Sunday 8 December 2019

Hair Raising


I opened the book at random and read in a description “a shock of white hair”. I took it to be a translation and therefore possibly a forgivable cliché but from an American, native born it’s just lazy writing that should be excised on a second pass. As an image it appears to have been generated via the sheaves of corn set upright and leaning against each other to dry. The Scots and Irish varient ‘stook’ refers to the same practice. ‘Samuel Beckett had a stook of white hair’has a freshness for those who know what a stook was. Did that author who wrote ‘shock’ have a clue where the image came from?

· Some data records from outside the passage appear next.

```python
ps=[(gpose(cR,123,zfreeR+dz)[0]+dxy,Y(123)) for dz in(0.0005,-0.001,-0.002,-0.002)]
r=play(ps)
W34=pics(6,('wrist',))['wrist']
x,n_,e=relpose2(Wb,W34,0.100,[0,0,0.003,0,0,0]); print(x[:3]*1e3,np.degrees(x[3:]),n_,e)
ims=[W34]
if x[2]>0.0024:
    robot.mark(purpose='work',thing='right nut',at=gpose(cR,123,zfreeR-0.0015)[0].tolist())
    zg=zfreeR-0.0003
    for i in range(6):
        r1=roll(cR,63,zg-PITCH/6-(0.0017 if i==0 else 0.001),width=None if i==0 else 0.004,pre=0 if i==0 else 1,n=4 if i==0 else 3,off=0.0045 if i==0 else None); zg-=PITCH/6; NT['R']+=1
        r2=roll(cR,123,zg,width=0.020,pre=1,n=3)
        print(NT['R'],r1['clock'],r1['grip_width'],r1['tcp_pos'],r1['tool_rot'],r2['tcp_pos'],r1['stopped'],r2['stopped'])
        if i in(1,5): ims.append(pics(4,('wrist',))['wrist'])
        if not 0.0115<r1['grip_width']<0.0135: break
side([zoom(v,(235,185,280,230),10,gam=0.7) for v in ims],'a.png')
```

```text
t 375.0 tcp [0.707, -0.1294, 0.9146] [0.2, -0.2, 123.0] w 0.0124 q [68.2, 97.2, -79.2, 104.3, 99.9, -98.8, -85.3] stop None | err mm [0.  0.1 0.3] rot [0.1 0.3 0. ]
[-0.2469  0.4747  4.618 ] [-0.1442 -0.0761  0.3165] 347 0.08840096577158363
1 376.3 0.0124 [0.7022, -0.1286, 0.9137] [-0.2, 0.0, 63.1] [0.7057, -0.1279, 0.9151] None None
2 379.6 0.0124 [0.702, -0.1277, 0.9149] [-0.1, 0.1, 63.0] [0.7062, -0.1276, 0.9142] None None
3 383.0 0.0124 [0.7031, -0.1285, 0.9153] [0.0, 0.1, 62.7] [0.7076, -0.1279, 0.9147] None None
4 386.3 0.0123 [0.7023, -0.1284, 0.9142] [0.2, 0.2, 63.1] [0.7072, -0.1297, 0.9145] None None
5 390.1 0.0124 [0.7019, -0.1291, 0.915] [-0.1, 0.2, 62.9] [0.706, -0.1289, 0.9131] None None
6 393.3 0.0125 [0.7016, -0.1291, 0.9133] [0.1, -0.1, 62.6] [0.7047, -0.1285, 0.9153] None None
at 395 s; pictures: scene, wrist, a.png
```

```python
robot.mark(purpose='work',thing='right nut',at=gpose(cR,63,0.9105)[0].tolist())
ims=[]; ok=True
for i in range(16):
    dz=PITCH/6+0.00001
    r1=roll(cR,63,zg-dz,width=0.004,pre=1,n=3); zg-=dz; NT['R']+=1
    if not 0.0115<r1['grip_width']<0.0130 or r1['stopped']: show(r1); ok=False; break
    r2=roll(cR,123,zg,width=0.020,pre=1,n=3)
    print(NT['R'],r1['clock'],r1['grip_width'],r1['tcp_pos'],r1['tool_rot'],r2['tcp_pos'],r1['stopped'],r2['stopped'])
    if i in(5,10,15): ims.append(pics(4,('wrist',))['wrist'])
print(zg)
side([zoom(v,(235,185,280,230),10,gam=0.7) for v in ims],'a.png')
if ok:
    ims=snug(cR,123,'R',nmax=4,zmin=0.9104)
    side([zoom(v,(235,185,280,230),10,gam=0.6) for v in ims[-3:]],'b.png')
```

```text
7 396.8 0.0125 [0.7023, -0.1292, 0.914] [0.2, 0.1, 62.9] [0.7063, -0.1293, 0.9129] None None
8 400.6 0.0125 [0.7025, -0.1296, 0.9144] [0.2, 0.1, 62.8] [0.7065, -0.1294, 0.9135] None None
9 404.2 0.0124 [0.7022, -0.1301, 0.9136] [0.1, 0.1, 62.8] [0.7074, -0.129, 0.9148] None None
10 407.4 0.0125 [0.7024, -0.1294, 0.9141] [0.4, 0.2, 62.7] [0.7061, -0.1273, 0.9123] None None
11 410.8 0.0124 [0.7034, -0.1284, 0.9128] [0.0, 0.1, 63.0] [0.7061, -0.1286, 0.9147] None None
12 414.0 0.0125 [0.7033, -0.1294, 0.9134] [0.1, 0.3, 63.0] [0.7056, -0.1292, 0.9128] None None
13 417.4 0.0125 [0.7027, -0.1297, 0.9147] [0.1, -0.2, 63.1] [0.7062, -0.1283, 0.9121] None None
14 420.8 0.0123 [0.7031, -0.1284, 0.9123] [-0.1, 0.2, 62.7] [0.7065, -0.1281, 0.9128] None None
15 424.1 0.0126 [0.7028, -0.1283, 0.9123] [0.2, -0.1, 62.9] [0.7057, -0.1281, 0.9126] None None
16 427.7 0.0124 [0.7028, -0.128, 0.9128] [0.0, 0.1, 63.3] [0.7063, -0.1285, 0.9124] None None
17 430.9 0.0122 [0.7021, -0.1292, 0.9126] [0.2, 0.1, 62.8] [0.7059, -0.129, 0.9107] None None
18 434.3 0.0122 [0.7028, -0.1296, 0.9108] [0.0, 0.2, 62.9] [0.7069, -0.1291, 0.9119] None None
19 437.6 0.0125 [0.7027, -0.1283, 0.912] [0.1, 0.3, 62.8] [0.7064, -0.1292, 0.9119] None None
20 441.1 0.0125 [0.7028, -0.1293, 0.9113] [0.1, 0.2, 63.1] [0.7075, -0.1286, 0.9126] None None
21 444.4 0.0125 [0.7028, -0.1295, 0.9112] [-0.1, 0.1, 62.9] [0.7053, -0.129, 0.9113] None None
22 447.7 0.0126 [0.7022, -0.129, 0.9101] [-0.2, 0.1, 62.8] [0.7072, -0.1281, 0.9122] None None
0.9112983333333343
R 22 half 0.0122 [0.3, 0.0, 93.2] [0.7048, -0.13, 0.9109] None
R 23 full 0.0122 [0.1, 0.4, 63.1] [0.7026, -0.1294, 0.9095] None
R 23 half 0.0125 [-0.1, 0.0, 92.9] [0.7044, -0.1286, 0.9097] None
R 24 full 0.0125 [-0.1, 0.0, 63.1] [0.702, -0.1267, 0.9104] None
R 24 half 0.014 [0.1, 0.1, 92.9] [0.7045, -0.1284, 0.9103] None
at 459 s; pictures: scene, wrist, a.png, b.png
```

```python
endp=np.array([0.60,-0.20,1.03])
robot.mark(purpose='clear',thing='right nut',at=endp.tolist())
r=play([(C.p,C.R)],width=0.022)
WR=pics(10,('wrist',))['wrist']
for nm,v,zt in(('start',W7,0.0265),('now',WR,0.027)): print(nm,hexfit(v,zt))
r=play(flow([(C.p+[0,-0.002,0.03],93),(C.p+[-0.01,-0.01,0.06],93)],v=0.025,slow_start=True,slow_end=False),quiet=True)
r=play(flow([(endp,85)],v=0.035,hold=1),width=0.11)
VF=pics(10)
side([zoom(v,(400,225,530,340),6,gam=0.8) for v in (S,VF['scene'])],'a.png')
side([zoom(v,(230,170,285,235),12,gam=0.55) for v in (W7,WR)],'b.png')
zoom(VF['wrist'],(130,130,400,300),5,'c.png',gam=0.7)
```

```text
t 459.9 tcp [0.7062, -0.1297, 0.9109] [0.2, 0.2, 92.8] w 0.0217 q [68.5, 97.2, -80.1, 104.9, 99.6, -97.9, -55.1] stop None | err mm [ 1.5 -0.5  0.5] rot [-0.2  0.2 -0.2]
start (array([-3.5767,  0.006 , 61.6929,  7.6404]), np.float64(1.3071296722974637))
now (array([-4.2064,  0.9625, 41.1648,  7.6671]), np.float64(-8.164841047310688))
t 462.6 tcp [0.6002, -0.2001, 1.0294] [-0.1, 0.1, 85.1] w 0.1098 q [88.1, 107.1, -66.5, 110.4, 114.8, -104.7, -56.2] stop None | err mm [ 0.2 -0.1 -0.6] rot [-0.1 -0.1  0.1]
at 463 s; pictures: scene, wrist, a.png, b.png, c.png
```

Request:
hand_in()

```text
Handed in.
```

Probably not.

How would one retain the surprise of a grand head of white hair.

His white hair seemed too abundant for the size of his head. Over the pulpit of his serene pale brow it stood alert bristling with counsel. ‘The O’Haras always kept their hair’ he would say as if that were an opt in favour to the clan.

His white hair stood up like the pelt of a white cat menaced by a terrier.

He was vain of it. Like a patch of scutch grass it stood thick, white, ineradicable rejecting macassar oil, brylcreem, gel, and that concoction known as brinjal (eggplant) oil from India which he gave up after too many ‘I’d love a curry’ remarks.

I blame the editor really, you know.